The kidney cancer is a relatively common type of cancer, which typically occurs between 50 and 70 years, preferably in men. There are different types, the most common being clear cell cancer (80%) and papillary carcinoma.
What are the causes of kidney cancer?
Kidney cancer has been linked to tobacco use and obesity and is common in patients with a disease from birth called tuberous sclerosis. Families with a greater predisposition to this type of cancer have also been described, so there must be an unidentified hereditary component.
What symptoms does this type of cancer produce?
Patients with kidney cancer:
Sometimes they are asymptomatic. In these cases, the diagnosis is made by chance when performing an ultrasound of the abdomen or a CT scan for any other reason.
- When they have symptoms, the most common are:
- The presence of blood in the urine (hematuria).
- Abdominal pain or pain around the kidneys.
- Appearance of a mass (lump) in the abdomen.
- General symptoms such as weight loss, fever, anemia, high blood pressure or others.

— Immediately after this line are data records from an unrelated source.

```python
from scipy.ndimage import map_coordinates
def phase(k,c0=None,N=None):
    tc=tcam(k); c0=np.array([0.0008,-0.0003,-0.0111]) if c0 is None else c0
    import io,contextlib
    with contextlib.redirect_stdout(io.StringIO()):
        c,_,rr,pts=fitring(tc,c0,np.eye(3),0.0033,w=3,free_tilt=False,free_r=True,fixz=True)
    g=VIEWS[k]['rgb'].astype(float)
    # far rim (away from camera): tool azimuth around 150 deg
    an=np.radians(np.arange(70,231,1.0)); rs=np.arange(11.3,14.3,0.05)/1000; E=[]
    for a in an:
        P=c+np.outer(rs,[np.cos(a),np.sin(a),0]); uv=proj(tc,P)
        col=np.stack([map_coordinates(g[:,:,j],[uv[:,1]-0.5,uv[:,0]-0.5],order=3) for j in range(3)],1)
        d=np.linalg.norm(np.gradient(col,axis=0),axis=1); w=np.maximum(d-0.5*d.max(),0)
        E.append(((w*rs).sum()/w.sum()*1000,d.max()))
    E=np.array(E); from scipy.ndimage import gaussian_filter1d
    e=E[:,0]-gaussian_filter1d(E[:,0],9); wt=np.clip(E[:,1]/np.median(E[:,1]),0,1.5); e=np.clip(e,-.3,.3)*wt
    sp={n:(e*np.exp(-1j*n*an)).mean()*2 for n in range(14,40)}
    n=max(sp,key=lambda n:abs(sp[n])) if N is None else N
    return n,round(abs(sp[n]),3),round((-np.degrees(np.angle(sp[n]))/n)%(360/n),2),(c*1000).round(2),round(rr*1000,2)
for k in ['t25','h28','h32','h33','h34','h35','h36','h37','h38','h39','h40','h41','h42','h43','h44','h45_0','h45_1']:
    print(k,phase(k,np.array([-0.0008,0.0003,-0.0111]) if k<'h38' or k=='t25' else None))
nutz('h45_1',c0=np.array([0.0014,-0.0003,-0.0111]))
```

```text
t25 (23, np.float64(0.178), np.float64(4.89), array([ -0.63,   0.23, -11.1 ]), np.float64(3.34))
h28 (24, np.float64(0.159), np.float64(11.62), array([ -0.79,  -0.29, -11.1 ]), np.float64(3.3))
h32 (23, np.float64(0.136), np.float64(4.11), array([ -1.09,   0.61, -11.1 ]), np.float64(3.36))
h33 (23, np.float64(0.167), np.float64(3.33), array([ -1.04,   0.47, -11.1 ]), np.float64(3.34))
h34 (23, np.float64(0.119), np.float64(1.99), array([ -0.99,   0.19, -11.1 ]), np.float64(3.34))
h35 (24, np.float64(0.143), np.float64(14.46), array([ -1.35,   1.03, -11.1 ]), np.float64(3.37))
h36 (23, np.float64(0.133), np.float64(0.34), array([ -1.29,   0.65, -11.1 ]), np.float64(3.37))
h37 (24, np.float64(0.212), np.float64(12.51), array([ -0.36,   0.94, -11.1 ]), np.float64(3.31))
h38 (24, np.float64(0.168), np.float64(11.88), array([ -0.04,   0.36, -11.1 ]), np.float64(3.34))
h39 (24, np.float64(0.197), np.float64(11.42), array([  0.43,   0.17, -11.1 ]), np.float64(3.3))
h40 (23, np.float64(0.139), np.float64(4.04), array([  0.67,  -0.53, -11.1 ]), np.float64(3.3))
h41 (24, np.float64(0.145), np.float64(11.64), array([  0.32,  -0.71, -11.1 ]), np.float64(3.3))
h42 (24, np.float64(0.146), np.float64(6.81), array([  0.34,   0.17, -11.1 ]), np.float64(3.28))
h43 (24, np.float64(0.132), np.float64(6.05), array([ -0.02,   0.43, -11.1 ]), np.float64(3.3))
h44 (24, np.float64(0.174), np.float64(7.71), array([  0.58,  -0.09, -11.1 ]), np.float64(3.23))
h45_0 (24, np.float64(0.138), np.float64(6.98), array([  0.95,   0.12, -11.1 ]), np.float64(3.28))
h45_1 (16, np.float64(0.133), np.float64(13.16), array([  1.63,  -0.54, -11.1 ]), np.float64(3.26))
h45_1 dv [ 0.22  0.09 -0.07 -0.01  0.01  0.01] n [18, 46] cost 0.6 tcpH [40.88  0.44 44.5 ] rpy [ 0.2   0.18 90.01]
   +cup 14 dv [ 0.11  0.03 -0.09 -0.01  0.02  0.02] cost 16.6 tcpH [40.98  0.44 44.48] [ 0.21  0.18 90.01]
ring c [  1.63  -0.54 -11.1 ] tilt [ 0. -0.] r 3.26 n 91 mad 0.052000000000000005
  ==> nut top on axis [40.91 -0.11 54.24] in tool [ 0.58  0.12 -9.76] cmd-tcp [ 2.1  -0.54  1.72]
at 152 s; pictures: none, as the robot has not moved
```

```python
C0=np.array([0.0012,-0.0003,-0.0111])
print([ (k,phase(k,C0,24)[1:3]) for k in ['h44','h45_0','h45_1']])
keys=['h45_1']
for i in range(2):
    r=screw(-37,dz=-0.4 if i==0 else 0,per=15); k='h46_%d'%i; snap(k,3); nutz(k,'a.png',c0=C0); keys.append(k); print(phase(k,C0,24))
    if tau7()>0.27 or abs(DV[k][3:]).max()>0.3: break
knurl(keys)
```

- Often these tumors secrete certain substances that cause an exaggerated increase in the number of red blood cells (polycythemia) or platelets (thrombocytosis), increased calcium, alterations in the liver, etc.
- Sometimes the first manifestation of the tumor is the appearance of distant metastases.
How is the disease diagnosed?
The diagnosis of suspected kidney cancer is established by an ultrasound of the kidney or a CT scan of the abdomen. In patients in which a solid mass is detected (no cyst) in the kidney with any of the above tests, you must always think that may be malignant and must perform other tests, such as X – ray or CT of the chest to rule out the possibility of metastasis and a urine cytology to see if there are malignant cells.
If no metastases are seen, surgery to remove the kidney mass should be recommended for any solid mass, although there is always the possibility that it is a benign tumor or an inflammatory mass. In people who are not candidates for surgery, CT-directed tumor puncture may be considered.
Can it be prevented?
Kidney cancer cannot be prevented. Nor is it indicated to carry out routine studies to rule out its presence in the general population. These periodic studies could however be carried out in:
- People with a significant number of family members with kidney cancer.
- People who have received kidney radiation.
- People with diseases that are associated with an increased risk of developing kidney cancer, such as tuberous sclerosis.
What is the prognosis of affected patients?
Kidney cancer is divided into 4 stages:
- Stage I. Cancer only affects the kidney.
- Stage II. Cancer invades the capsule that surrounds the kidney.
- Stage IIIa. Cancer invades the vena cava or renal vein.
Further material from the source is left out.